В следующие полчаса перед взором миссис Харрис поочередно предстали десять манекенщиц, продемонстрировавших сто двадцать образцов высочайшего искусства модельеров, какие только можно найти в самом упадочном из цивилизованных городов мира. Шелк и атлас, кружева и шерсть, джерси и хлопок, парча и бархат, твил и саржа, сукно и поплин, газ и твид, вуалевый тюль, органза и муслин окутывали их; здесь были платья длинные и короткие, костюмы, пелерины, плащи, платья-коктейль, вечерние, для театра и для приема, для вечеринок и деловых встреч; они были украшены мехами и бисером, крупными бусами и блестками; цвета были необычайно яркими и сочетались в смелых комбинациях; рукава – длинные, короткие, средние, вовсе никакие; вырезы, вытачки, разрезы, сборки… Линия воротника варьировалась от тугого «ошейника» до глубокого декольте; длина подола подчинялась лишь безудержной фантазии модельера; талия могла быть высокой или низкой, а грудь то подчеркивалась, а то маскировалась, словно ее тут не было вовсе. Но все же основной темой коллекции была высокая талия и спрятанные бедра. Просматривался намек на выход в будущем на арену широких и свободных платьев трапециевидного кроя. Боа, палантины и накидки были отделаны мехом или целиком из него состояли: тут было все – от персидского каракуля, норки и нутрии до русских куниц и соболей…

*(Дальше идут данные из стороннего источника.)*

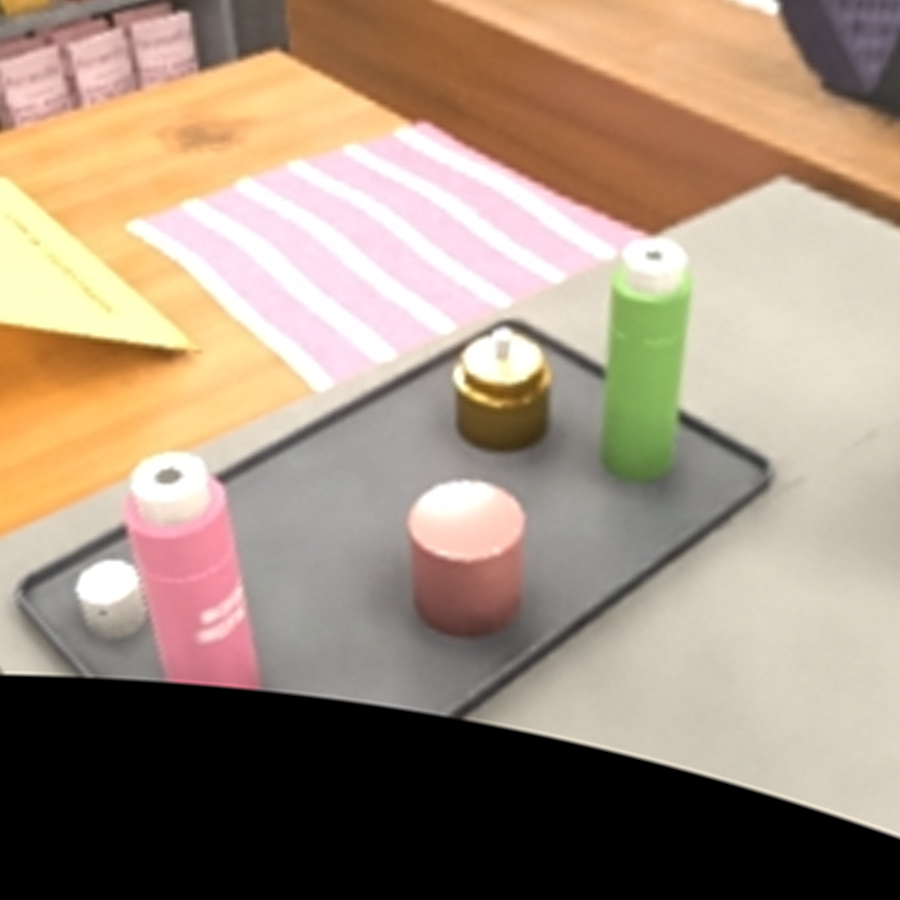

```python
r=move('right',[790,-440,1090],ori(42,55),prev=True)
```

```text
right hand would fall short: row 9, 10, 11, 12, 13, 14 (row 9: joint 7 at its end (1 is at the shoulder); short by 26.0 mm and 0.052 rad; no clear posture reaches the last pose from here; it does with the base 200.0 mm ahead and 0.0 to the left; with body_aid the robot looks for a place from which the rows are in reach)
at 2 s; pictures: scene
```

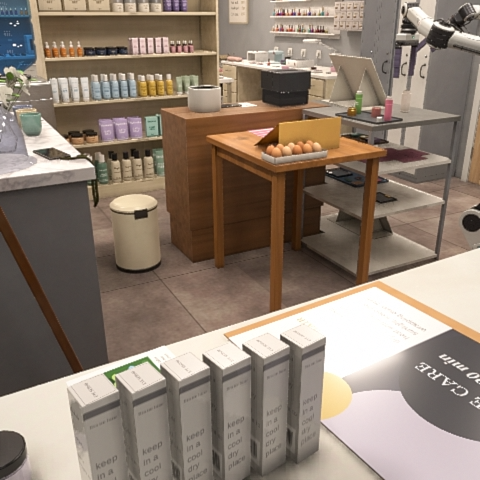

Однако скоро миссис Харрис начала привыкать к этому поразительному зрелищу демонстрации богатства и мастерства и даже начала узнавать манекенщиц, выходивших и поворачивавшихся перед публикой.
Была, например, девушка, которая не шла, а изящно кралась, точно кошечка, выпятив при этом животик на добрых шесть дюймов, и малышка с зовущими глазами и томным ротиком; была манекенщица, которая, казалось, имеет самый обыкновенный вид – пока вы не замечали ее уверенное спокойствие, придававшее ей необыкновенную элегантность; и была девушка, пухленькая ровно настолько, чтобы полные клиентки поняли идею предназначенных для них моделей. Была девица со вздернутым носиком и великолепным пренебрежением в уголках губ, и ее противоположность – рыжая кокетка с намеком на распущенность – казалось, она заигрывает со всеми собравшимися в салоне.

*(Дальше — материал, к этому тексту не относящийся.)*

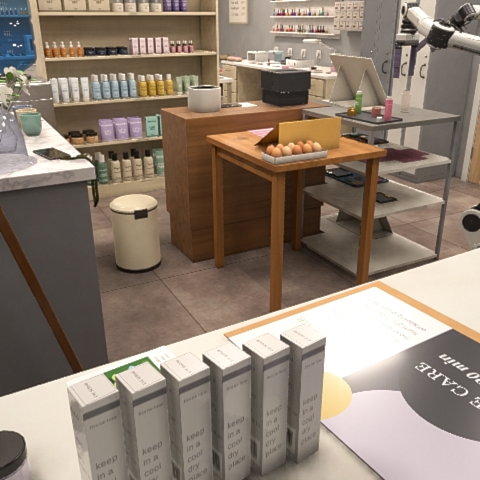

И конечно, была первая и единственная, Наташа, звезда салона. Здесь было принято аплодировать особенно удачным моделям платьев, и шершавые от щеток и метел руки миссис Харрис первыми начинали приветствовать каждое появление Наташи – ибо с каждым выходом она выглядела все прекраснее. А один раз, когда Наташа в очередной раз вышла в салон, миссис Харрис приметила высокого, бледного молодого блондина с приметным шрамом на лице. Он стоял за дверями, жадно глядя на Наташу, – и миссис Харрис сказала себе: «Э, да он же ее любит, а!..»
Миссис Харрис и сама влюбилась – в Наташу, в мадам Кольбер, но всего больше – в свою жизнь, какой она вдруг стала. Ее карточка уже покрылась неразборчиво нацарапанными карандашом номерами моделей и беспорядочными пометками – которые она и сама никогда не сумела бы расшифровать. Да как же выбрать?..
И тут Наташа выплыла в салон в вечернем платье номер восемьдесят девять – «Искушение». Миссис Харрис лишь мельком успела заметить восхищенное лицо молодого человека у дверей, прежде чем он повернулся и вышел, словно приходил именно за этим, – и тут же забыла обо всем. Она была оглушена, поражена, потрясена, зачарована непередаваемой красотой этого чуда. Это было ОНО! Да, после «Искушения» появлялись и другие удивительные творения Дома Диор – все вечерние платья; наконец, показали свадебное платье, традиционно завершающее демонстрацию коллекции… но миссис Харрис их не видела. Она выбрала. Ее сердце колотилось от лихорадочного возбуждения. Желание огнем горело в ее крови.
«Искушение» было длинным, до пола, платьем черного бархата, от пояса до верха расшитым изумительно красивым узором из черных гагатовых бус, придававшим платью одновременно и вес, и полет. Верх платья был облаком пены из кремового, нежно-розового шифона, тюля и кружева; и из пены этой поднимались, точно еще одно украшение слоновой кости, точеные плечи и шея, и головка с мечтательными черными глазами в обрамлении темных кудрей.
Нечасто получало платье столь подходящее имя. Та, на ком оно было надето, походила на Венеру, встающую из жемчужной пены морской, – и в то же время вызывала в памяти соблазнительный образ женщины, поднимающейся утром из волнующе сбитой постели. Да, никогда еще женщина не была помещена в столь обольстительную оправу.
Салон взорвался рукоплесканиями. Миссис Харрис хлопала так громко, что казалось, она стучит по полу палкой от щетки.